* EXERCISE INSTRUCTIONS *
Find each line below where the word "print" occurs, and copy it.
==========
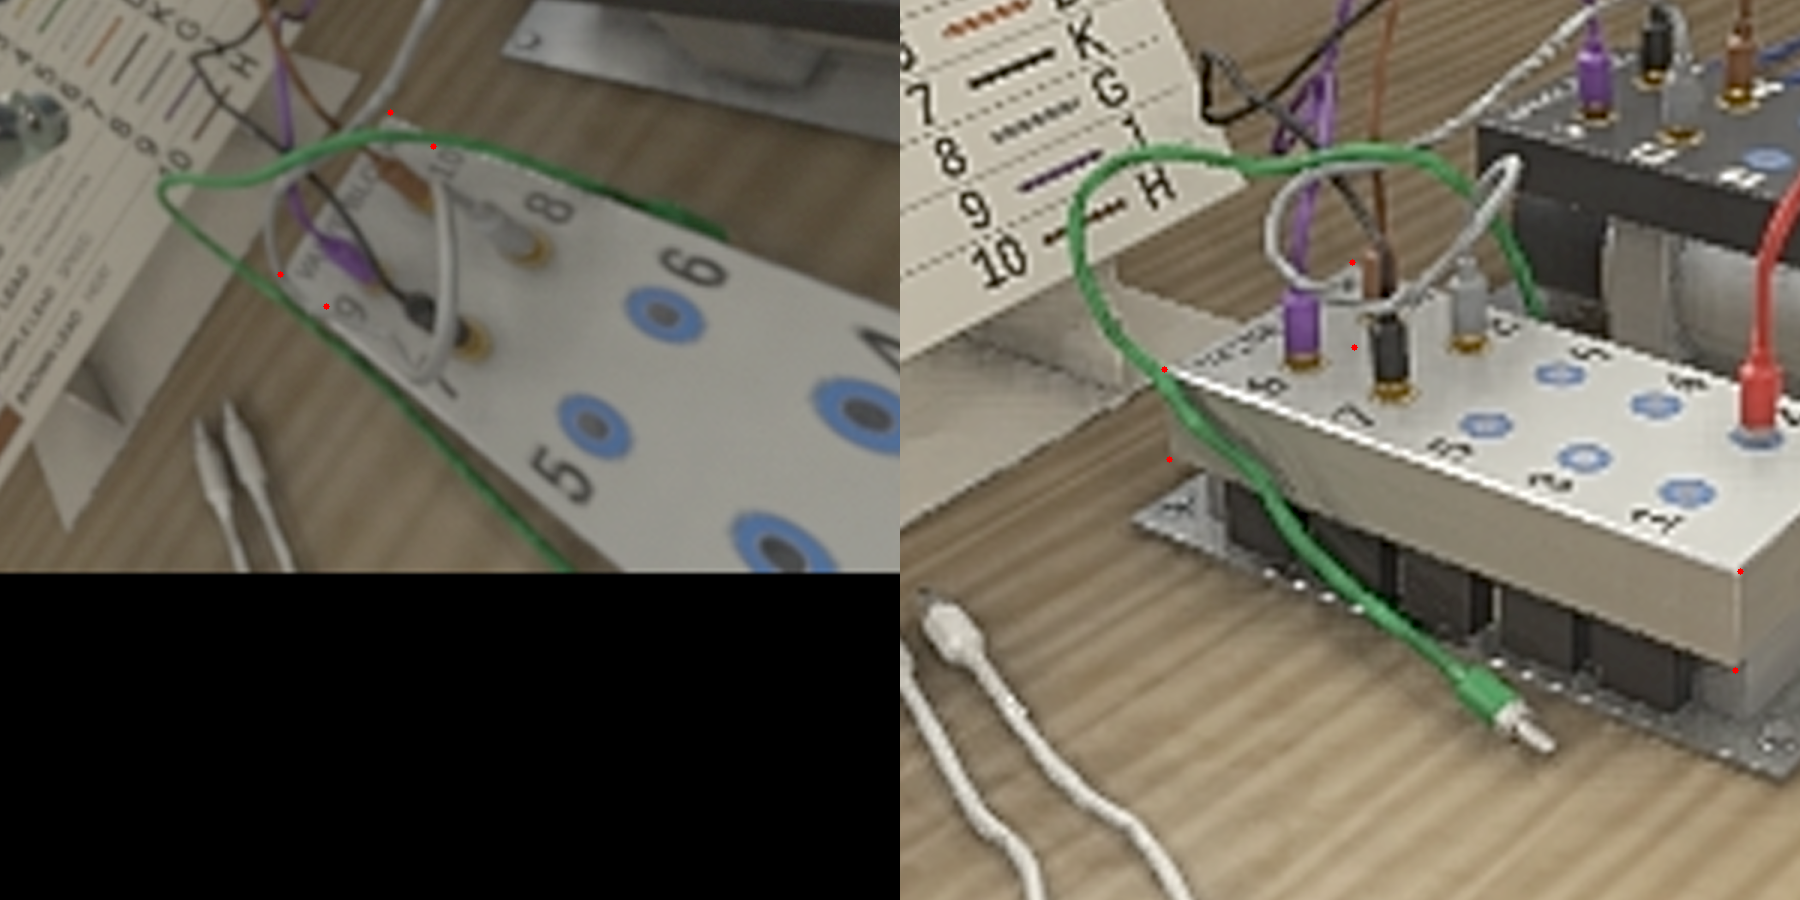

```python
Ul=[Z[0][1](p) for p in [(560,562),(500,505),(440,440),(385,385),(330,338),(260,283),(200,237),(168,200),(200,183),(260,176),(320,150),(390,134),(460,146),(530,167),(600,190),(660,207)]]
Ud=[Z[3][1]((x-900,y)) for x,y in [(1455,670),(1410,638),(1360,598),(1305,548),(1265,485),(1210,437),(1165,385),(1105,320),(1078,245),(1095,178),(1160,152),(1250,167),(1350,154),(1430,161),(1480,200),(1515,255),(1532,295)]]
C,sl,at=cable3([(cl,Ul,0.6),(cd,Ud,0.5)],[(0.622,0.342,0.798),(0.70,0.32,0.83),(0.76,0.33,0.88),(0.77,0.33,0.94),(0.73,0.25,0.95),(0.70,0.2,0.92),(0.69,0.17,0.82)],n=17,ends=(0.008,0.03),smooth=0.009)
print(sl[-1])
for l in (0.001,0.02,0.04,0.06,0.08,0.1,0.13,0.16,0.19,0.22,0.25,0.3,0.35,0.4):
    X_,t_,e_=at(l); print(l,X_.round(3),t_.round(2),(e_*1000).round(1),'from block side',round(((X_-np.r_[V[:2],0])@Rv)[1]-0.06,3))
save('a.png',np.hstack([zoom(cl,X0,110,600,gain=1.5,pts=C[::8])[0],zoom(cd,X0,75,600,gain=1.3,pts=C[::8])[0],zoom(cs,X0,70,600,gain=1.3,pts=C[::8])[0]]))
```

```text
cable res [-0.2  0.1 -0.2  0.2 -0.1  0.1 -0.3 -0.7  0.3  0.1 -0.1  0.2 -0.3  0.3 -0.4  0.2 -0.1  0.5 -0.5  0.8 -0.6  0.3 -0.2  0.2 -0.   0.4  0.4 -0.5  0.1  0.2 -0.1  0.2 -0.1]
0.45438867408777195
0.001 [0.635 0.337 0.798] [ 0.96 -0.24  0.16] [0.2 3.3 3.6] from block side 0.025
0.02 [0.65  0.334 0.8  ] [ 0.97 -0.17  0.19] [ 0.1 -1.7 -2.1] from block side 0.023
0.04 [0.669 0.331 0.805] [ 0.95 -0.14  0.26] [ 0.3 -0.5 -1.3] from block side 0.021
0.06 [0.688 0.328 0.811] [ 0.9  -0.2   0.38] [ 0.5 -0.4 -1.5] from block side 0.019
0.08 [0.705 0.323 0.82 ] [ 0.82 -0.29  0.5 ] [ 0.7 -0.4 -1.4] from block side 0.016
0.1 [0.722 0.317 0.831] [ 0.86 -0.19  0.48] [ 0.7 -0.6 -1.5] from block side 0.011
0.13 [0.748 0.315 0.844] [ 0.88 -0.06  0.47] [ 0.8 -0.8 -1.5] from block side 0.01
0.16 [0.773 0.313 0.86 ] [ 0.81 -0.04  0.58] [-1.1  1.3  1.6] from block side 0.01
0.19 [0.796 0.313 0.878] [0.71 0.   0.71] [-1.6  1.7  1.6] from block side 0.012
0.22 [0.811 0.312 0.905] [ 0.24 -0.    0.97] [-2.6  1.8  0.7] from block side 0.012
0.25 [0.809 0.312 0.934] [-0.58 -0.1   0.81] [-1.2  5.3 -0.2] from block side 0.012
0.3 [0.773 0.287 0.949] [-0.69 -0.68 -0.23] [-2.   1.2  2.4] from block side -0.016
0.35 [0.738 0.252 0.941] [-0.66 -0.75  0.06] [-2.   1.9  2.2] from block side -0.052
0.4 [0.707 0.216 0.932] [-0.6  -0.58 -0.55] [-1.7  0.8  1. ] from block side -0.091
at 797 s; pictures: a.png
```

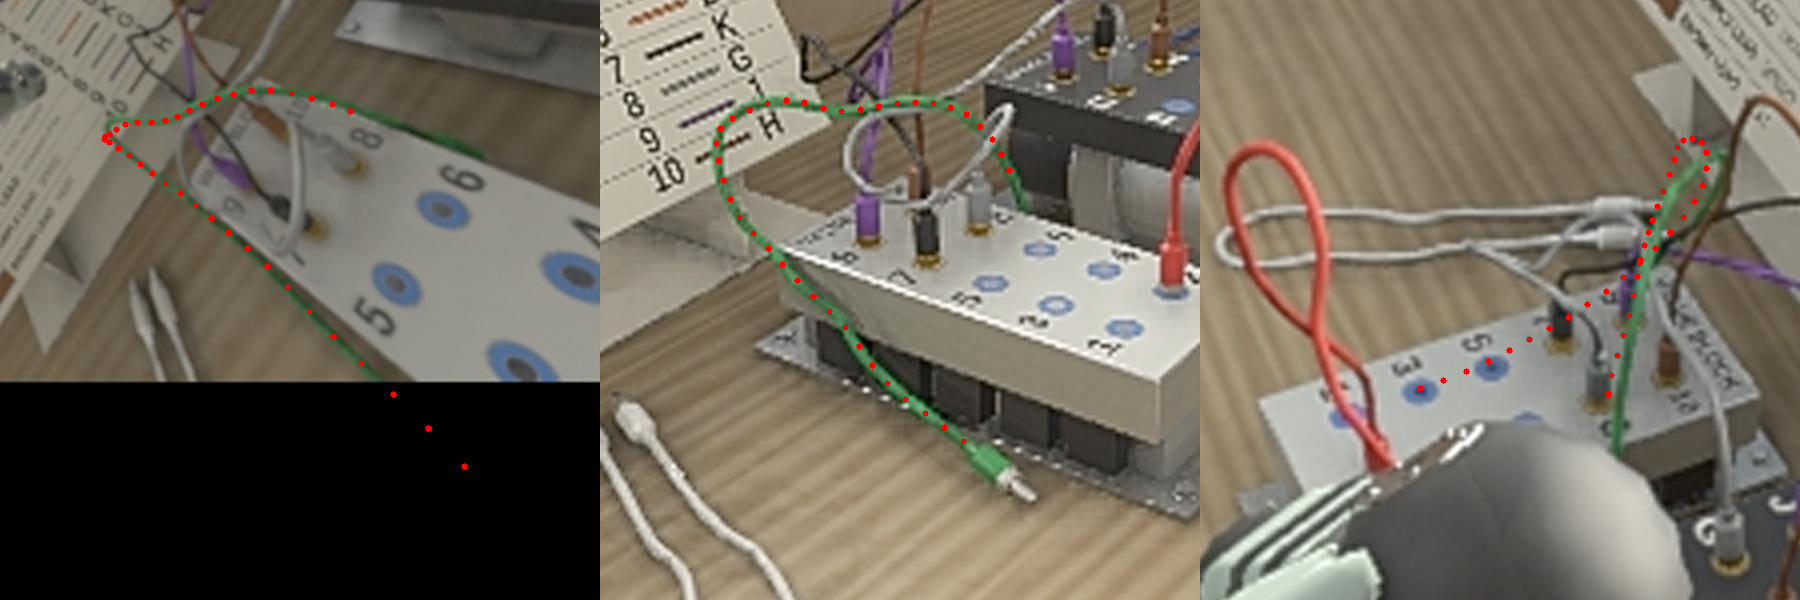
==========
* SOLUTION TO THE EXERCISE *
print(sl[-1])
    X_,t_,e_=at(l); print(l,X_.round(3),t_.round(2),(e_*1000).round(1),'from block side',round(((X_-np.r_[V[:2],0])@Rv)[1]-0.06,3))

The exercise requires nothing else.